We are bringing the unique manufacturing technology in the pharmaceutical industry of Pakistan that is BFS
technology. In which the whole process (blowing, filling and sealing) is carried out in a single cycle under
sterile filling chamber where no human interaction takes place. This technology is stated as an advantaged
filling process by U.S. FDA.
8. How combination therapy is better than monotherapy?
Combination therapy provides greater bronchodilation by acting on both proximal and distal airways of lungs
and hence provides the total lung coverage.
9. What is the dose of COMBIHALE?
COMBIHALE is a DUAL ACTION combination nebulization solution of Ipratropium bromide 0.5 mg
(anticholinergic) and Salbutamol 2.5 mg (beta-receptor agonist) available in respules of 2.5 ml, packs of 5s. It
is manufactured by BFS technology, an advantaged filling process as stated by US FDA.
10. What is the paeds dose for ipratropium?

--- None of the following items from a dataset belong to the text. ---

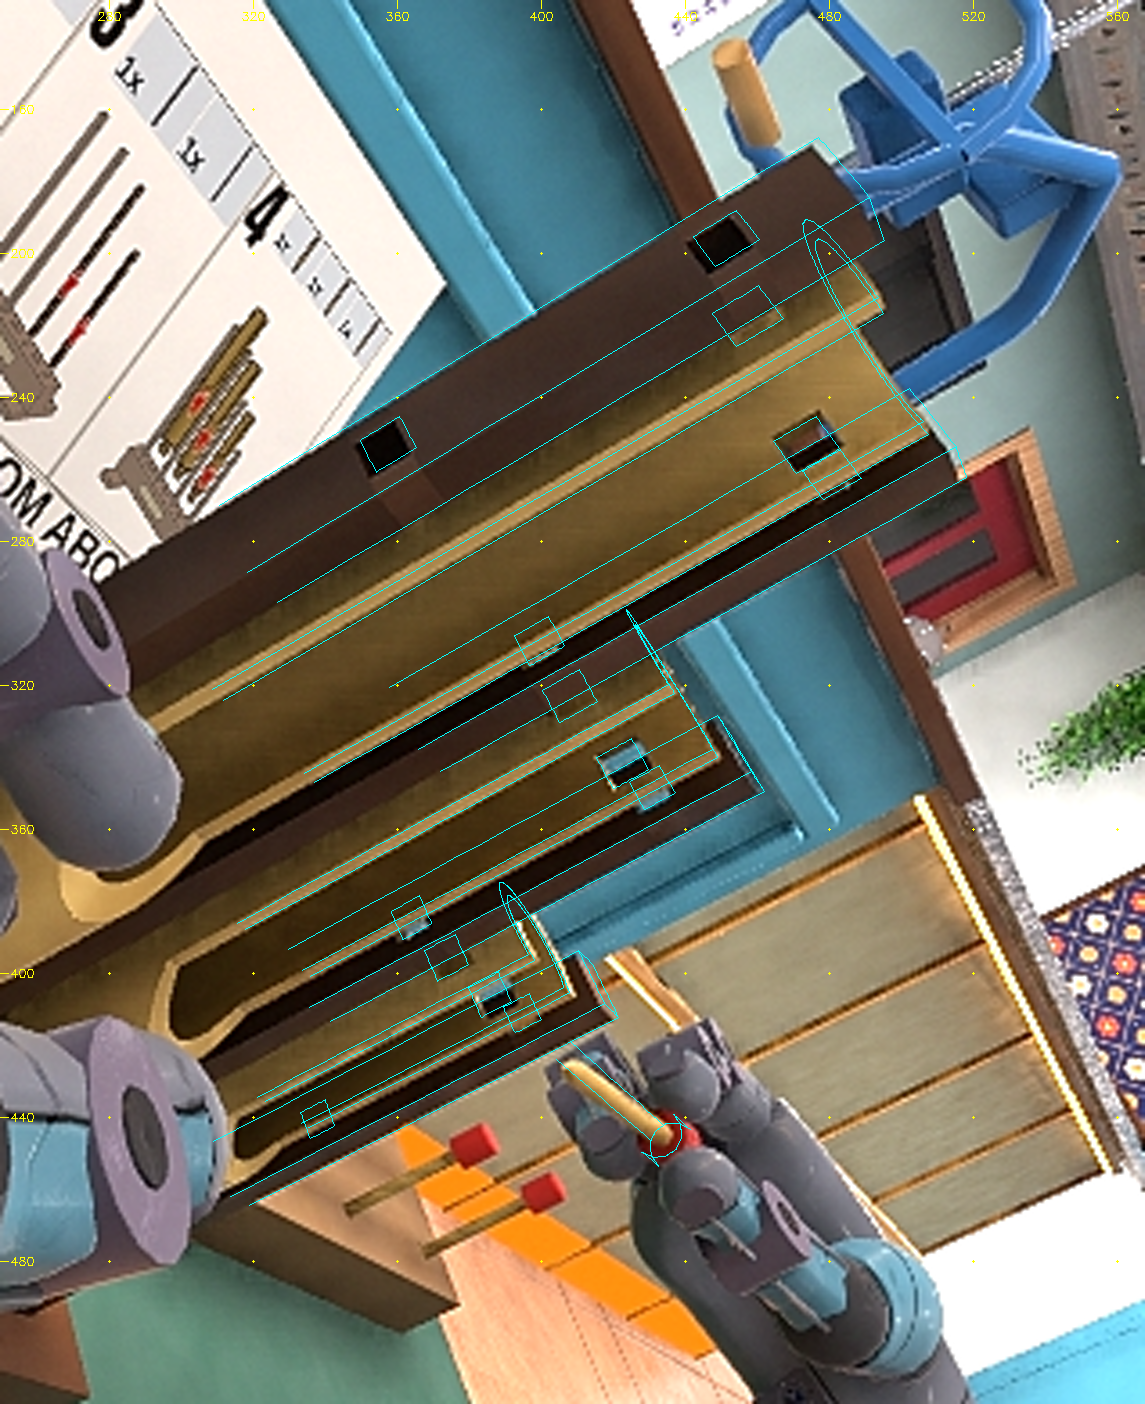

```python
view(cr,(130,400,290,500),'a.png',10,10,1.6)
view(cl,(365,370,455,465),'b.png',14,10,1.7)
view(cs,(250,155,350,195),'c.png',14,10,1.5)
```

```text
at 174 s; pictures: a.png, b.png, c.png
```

Neonates: 25 mcg/kg/dose 3 times daily
Children: 0.25 to 0.5 mg every 6 to 8 hours.
FAQ’s 103
11. What is the paeds dose for salbutamol (mg/kg)?
Infants & Children <5 years: 0.63 to 2.5 mg every 4 to 6 hours.
Children ≥5 years & Adolescents: 1.25 to 5 mg every 4 to 8 hours.
12. What is the price difference between your product and others available in same dosage forms (i.e nebulizers)?
- Atem (Ipratropium Bromide ONLY) having the price of 300 rs and available in pack of 5 UNIT DOSE VIALS of
2 ml
- Ventolin Respirator (Salbutamol ONLY) having the price of 35 rs and available in 20 ml MULTI DOSE bottle
- COMBIHALE (Ipratropium Bromide and Salbutamol BOTH) having the price of ONLY 300 rs and available in
pack of 5 UNIT DOSE VIALS of 2.5 ml
13. How does your product being preservative-free is beneficial to the patients ?
Our preservative free products increase the efficacy and limit the chances of side effects like paradoxical
bronchoconstriction in patients using products (Ventolin) containing benzalkonium chloride as a preservative.
14. VENTOLIN contain preservatives (BAC and EDTA)?
Ventolin contains Benzalkonium Chloride (BAC) as a preservative and it causes paradoxical bronchoconstriction
in asthmatic patients.
FAQ’s 103

15. What is the difference between paradoxical bronchoconstriction and rebound congestion?
- Paradoxical bronchoconstriction is defined as the rapid onset of unexpected bronchospasm occurring
shortly after the administration of a medicine
- Rebound congestion is a constant nasal stuffiness (congestion) that develops from the overuse of nasal
sprays or drops or gels that contain a decongestant medicine
16. What is the mode of action of COMBIHALE and how it different from VENTOLIN?
- Combihale is a combination product containing two bronchodilators which are Ipratropium Bromide
(anticholinergics), acting on M3 receptors in the proximal airways and Salbutamol (beta agonist), acting on
beta-2 receptors in the distal airways. Hence provides greater bronchodilation by total lung coverage
- Ventolin contains Salbutamol ONLY which acts in the distal airways.